At the time, he was naïve to believe that describing to Victor the misery he'd endured would garner enough sympathy to grant that singular request. Victor had gladly given him many nicknames. "Demon", "fiend", "beast of my creation", "monster". If he could come up with so many ways to call him his abominable creation, surely he could conjure up a name. He was so desperate that even a cruel name would have sufficed.
Though he understood it useless to seek out the company of humans, he still pretended to be part of their world from time to time. He'd sit on the outskirts and listen to them speak. And one day, he overheard a rumor that ignited a spark of hope he thought he'd never find. Rumors of a mountain where humans walked, and never came back. A place where monsters lived.
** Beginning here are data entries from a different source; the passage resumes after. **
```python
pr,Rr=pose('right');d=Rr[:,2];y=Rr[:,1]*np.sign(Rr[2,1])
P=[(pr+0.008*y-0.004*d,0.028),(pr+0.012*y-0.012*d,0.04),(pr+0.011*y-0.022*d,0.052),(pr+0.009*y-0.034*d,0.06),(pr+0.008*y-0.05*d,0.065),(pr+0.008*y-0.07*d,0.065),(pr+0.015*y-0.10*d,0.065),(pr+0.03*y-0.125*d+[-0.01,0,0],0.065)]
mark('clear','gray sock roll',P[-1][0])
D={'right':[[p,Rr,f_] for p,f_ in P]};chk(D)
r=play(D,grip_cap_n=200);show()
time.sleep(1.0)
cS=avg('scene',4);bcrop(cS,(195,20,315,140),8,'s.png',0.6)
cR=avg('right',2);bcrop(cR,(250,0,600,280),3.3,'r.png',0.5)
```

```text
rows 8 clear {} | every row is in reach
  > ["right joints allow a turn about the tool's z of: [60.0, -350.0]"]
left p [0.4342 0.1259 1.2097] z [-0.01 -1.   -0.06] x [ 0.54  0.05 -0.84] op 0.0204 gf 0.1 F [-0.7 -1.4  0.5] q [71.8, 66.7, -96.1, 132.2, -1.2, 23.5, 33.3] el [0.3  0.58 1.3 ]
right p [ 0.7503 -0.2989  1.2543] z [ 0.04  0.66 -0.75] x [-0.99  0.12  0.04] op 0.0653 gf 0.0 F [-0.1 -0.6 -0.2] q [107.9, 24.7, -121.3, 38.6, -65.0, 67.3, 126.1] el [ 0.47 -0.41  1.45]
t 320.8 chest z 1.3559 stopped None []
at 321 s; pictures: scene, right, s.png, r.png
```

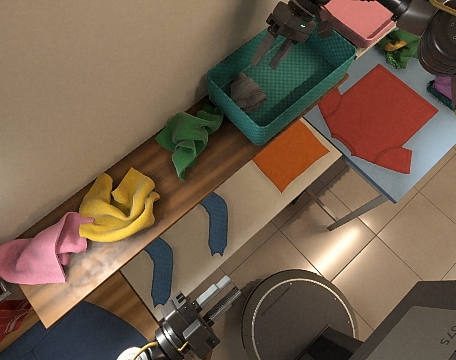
Perhaps, the drifter thought as he packed what few belongings he had, perhaps there was a place for him after all. If he was a monster, and if there was a place monsters dwelled, then there was one thing to do: Climb to the summit of Mount Ebott. Besides. Even if the rumors weren't true, humans don't come back, right? So whether he could come back or not should determine once and for all his humanity.
Scaling the mountain was the easy part. He started the ascent at dawn, and it was still early morning by the time he reached the summit. Part of him wondered how long the average human would take to make the climb. Couldn't be long though. In fact, it was such an easy climb that a child could do it unassisted if they set their mind to it.
The hard part was having second thoughts. However, he ultimately waited until the next day to follow through. He wanted to see the stars one last time. A good farewell to the surface world before he was to leave and never return.
At dawn, he took a breath and fell down. Human or monster, he wasn't coming back.